The KPI’s must reflect on the goals of the organization, must be key to its success and must be measurable. KPIs are long term focus. KPIs also measure the performance by comparing results against standards or with other organizations in the same industry. This is useful for the organizations to recognize the areas that require further improvements and also to bridge the gap between the current and the desired level of performances.
The method to develop key performance indicators
In the rapid changing business environment, it is crucial to identify the most important factors that affect on the business performances. In order to select the most essential factors for the success of the business it is important to get the support of the employees, suppliers and the customers.
This process can be explained in few steps as follows:
Step 1
Initially, it is necessary to identify the expected results of the organization. Therefore, establish clear goals that reflect the vision in various areas of the company such as asset management, revenue and profit, etc. Review the business goals of the organization, and apply these to the desired results. The expected result needs to be more specific. For an example, a company that is making $20 million worth sales within a year might want to set a goal of $25 million sales within a year. The goal of achieving sales revenue worth of $25 million is more specific.
Step 2
Cascade the goals into specific objectives.

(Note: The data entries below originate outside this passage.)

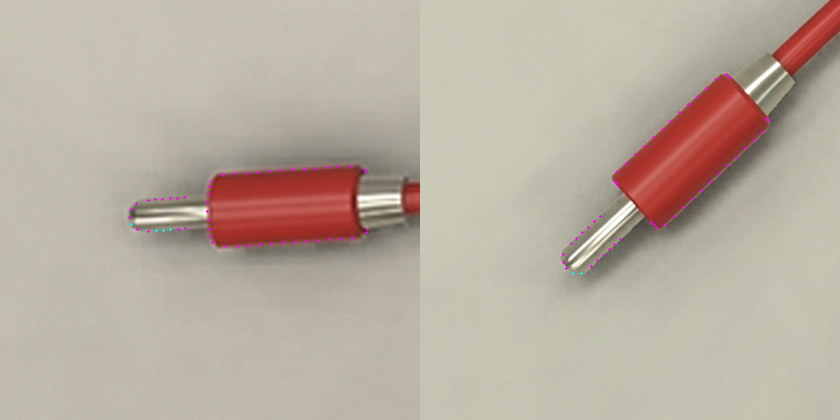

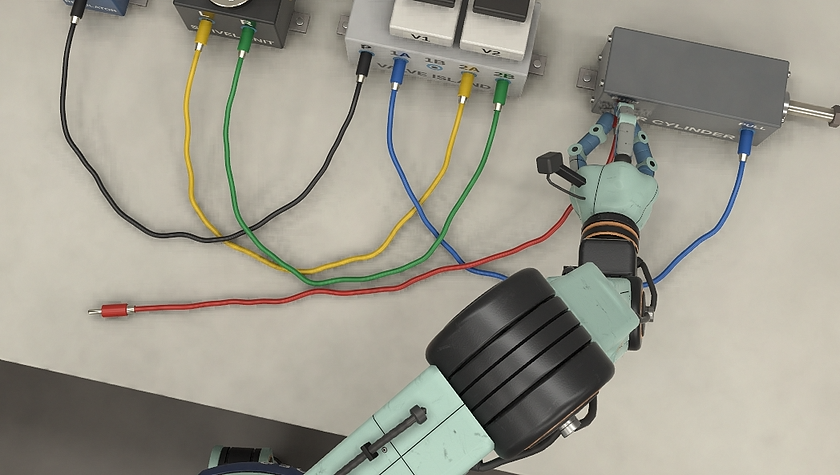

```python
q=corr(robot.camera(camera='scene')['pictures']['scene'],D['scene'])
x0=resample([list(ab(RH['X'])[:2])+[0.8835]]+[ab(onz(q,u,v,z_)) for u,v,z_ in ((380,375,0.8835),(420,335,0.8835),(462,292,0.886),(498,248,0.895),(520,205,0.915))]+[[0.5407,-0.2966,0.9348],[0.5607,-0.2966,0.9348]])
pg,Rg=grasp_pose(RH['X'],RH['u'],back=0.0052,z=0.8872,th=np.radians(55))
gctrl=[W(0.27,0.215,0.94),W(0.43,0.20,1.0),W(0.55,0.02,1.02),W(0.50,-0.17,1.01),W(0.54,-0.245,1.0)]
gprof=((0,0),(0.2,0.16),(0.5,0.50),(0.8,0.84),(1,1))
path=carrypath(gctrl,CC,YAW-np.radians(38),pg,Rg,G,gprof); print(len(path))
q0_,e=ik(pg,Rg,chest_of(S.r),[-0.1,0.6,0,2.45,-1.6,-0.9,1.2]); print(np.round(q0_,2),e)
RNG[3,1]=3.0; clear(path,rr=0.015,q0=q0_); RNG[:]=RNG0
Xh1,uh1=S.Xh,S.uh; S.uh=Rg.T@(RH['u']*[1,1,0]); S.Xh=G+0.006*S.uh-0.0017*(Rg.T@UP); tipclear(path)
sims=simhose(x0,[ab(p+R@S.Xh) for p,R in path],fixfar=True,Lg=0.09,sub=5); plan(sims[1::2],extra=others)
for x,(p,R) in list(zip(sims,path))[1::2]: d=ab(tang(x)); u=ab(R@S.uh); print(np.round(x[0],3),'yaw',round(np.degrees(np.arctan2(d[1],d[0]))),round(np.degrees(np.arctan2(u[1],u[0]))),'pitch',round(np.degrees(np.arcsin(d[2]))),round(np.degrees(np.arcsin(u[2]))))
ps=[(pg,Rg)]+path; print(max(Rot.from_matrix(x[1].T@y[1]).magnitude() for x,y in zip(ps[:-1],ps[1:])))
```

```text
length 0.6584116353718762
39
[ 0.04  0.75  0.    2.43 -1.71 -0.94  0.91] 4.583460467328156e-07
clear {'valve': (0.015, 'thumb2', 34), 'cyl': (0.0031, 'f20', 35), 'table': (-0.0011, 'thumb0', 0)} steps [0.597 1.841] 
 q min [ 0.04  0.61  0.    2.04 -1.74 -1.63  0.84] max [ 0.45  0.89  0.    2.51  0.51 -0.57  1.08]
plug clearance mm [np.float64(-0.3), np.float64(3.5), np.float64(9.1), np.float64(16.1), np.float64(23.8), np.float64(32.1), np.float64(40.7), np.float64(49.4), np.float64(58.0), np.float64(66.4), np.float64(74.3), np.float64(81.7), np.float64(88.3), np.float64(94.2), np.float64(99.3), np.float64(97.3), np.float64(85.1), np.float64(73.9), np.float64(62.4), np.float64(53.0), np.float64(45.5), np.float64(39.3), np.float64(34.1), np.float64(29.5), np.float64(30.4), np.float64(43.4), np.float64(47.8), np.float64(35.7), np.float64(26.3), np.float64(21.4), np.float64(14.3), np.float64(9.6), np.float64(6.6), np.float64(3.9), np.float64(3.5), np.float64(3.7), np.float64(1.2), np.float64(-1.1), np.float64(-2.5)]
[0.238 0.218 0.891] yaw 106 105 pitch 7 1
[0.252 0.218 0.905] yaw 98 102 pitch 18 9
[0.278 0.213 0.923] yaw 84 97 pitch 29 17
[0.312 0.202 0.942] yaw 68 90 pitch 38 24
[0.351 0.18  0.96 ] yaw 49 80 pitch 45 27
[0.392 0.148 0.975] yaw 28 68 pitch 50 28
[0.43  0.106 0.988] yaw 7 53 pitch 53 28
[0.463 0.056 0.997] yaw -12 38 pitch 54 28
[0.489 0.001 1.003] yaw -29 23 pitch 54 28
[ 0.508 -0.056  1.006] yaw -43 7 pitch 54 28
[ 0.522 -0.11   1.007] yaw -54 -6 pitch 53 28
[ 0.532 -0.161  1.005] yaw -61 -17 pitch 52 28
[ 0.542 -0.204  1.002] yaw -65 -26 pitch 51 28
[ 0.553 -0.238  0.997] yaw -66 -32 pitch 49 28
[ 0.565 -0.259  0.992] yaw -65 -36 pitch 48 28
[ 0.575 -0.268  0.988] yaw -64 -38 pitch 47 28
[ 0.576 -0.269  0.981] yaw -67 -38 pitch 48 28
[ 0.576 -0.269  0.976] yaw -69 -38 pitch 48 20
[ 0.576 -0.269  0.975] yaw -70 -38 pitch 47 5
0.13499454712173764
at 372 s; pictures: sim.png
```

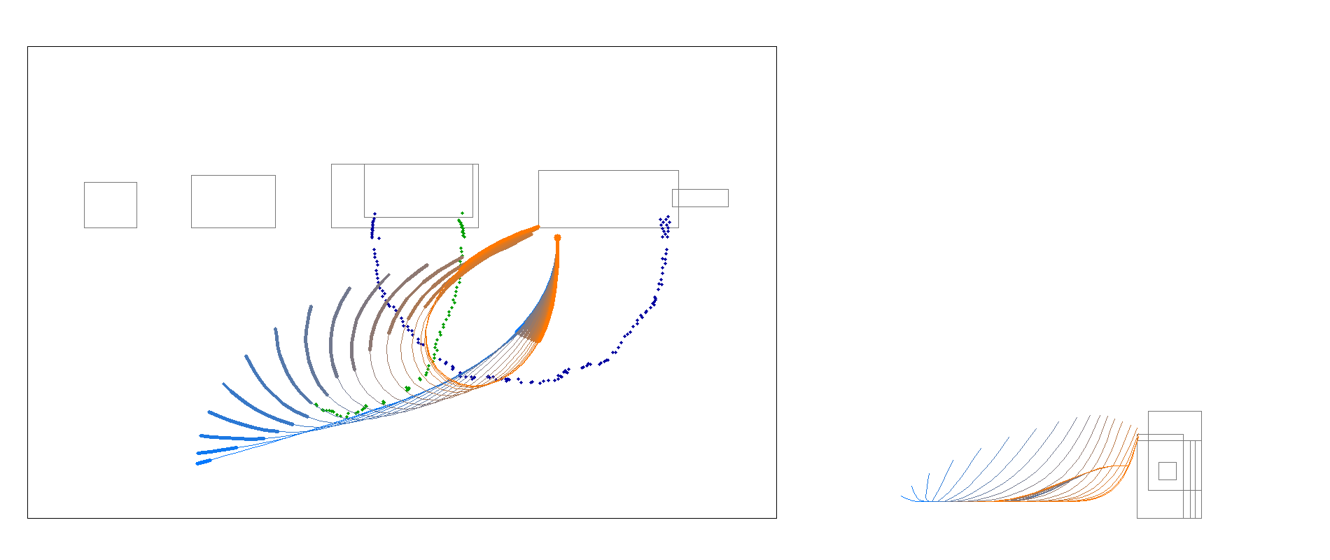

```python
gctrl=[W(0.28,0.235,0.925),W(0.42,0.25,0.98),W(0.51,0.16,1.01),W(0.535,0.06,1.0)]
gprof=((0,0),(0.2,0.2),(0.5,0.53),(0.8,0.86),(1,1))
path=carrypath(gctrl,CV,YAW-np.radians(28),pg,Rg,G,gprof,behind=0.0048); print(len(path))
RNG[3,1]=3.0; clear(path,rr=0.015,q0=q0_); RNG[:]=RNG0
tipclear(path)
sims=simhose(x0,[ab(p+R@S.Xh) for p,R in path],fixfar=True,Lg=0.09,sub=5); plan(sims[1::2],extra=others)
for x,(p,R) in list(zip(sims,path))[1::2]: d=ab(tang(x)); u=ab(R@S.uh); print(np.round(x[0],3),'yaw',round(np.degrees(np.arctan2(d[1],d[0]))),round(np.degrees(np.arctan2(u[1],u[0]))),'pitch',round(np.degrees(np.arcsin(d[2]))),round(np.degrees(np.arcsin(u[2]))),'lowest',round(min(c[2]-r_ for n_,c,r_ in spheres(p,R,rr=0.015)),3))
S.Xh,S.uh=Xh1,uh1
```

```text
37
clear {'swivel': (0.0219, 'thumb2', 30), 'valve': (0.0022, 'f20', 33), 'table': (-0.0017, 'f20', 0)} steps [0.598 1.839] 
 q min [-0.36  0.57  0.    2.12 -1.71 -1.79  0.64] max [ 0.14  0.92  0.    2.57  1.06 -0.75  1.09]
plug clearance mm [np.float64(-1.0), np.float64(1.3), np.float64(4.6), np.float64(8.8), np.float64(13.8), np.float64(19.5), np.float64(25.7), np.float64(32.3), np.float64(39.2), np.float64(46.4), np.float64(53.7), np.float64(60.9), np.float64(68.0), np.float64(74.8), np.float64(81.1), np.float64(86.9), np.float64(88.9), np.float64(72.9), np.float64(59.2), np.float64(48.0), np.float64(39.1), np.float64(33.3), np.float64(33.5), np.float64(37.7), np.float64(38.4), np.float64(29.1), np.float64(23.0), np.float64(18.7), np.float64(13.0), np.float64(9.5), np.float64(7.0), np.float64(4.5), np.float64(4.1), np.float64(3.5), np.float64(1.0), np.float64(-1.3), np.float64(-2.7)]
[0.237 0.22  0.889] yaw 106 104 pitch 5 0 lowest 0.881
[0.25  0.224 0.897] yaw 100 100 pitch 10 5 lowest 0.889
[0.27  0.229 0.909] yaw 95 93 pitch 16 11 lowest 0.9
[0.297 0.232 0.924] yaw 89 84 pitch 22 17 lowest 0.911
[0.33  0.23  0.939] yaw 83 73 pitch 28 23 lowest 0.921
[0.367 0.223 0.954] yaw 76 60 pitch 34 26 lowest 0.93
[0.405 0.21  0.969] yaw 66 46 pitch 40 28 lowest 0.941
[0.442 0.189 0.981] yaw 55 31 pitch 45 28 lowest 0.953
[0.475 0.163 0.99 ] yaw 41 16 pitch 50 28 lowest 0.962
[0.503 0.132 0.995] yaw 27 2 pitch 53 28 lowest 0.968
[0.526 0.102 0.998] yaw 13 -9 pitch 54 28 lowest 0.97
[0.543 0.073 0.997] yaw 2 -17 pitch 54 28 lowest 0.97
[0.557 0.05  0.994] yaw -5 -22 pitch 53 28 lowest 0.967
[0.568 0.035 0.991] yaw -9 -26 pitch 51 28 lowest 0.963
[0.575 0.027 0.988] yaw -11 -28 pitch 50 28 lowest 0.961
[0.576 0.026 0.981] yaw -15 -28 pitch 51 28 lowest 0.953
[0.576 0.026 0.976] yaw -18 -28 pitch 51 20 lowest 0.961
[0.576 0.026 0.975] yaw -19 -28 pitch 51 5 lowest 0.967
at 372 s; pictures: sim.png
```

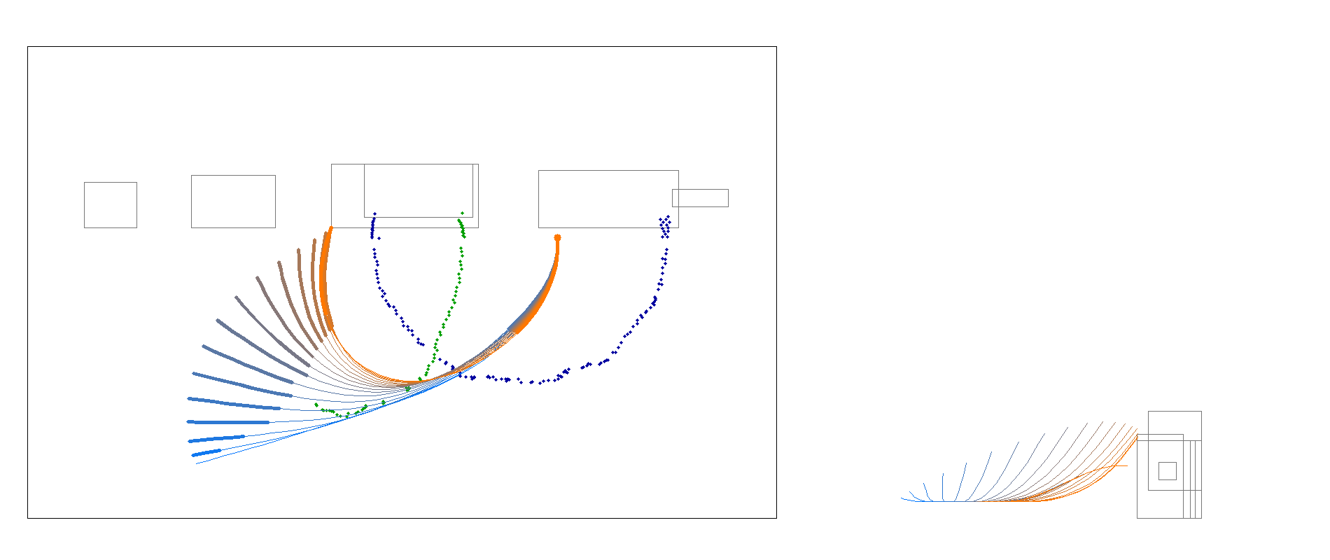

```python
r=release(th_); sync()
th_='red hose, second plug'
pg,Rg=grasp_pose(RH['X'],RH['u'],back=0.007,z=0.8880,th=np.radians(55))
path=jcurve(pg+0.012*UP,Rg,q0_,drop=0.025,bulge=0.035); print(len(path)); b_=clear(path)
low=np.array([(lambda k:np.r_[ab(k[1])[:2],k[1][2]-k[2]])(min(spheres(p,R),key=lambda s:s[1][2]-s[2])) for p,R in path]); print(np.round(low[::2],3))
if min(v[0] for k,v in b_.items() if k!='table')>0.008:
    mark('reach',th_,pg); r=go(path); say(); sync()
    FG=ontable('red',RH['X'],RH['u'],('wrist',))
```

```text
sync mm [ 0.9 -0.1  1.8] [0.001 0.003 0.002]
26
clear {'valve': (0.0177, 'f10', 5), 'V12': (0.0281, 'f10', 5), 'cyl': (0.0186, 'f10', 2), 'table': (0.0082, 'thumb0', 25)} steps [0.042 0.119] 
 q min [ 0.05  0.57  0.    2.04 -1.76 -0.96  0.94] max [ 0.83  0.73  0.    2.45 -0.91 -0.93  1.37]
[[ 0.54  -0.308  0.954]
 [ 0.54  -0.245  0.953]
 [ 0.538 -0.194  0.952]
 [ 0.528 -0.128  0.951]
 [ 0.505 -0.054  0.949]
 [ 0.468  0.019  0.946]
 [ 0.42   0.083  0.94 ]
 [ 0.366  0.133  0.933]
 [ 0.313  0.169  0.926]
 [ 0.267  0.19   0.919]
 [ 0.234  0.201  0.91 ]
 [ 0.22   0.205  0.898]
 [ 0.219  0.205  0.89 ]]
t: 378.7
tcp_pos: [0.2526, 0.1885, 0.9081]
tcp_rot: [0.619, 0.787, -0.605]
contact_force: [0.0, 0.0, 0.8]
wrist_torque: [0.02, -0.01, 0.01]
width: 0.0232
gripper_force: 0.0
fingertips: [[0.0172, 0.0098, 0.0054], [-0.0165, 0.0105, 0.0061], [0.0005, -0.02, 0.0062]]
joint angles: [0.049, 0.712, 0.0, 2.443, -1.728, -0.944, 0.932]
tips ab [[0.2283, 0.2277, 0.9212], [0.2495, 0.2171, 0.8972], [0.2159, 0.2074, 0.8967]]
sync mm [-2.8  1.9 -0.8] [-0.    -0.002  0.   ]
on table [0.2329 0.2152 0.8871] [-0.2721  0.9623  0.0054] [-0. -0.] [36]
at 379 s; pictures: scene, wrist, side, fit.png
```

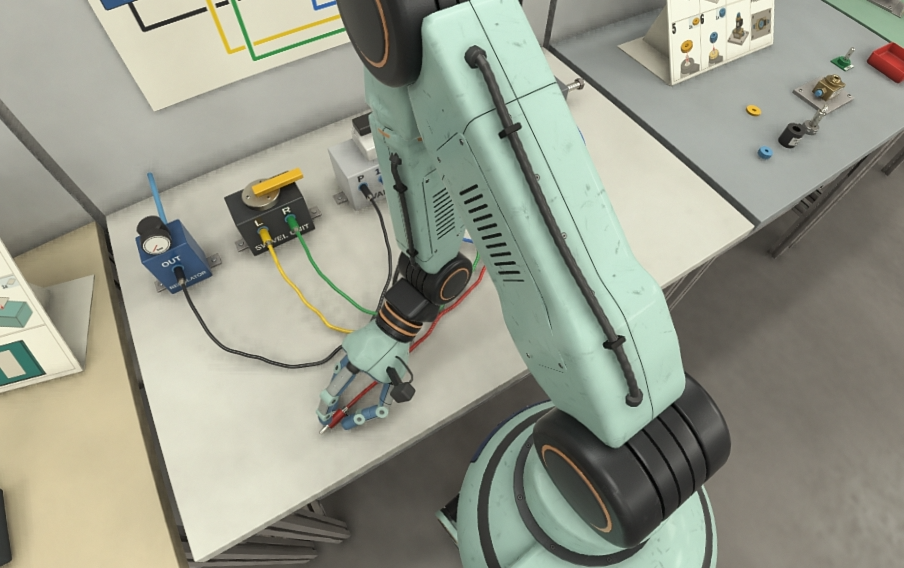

Establish the requirements and activities that are necessary to achieve those objectives. Prepare a flow chart to map the processes required to reach the set goals.
Step 3
Identify the current progress level of the company. Key performance indicators work alongside specific company activities. Therefore, when developing indicators for future activities require an understanding of what has already occurred or is in the process of occurring. If the company has a goal of making sales worth of $25 million a year and is currently making $20 million sales within a year, the company is achieved 80% of its goal.
Step 4
Determine the percentage of change that has occurred within each area of review. This will enable to create more effective goals for the future. Finally, it is necessary to establish the frequency of reviewing these indicators.
Key points
• KPIs are used to measure the performance of a business organization.
• KPIs differ according to the goals of the organizations.
• KPIs can be categorized into sales KPI, marketing KPIs, financial KPIs, etc.
• KPIs must be SMART; specific, measurable, achievable, related and time bound.
• KPIs are used to reduce the gap of the current performance level and the desired performance level of the organization.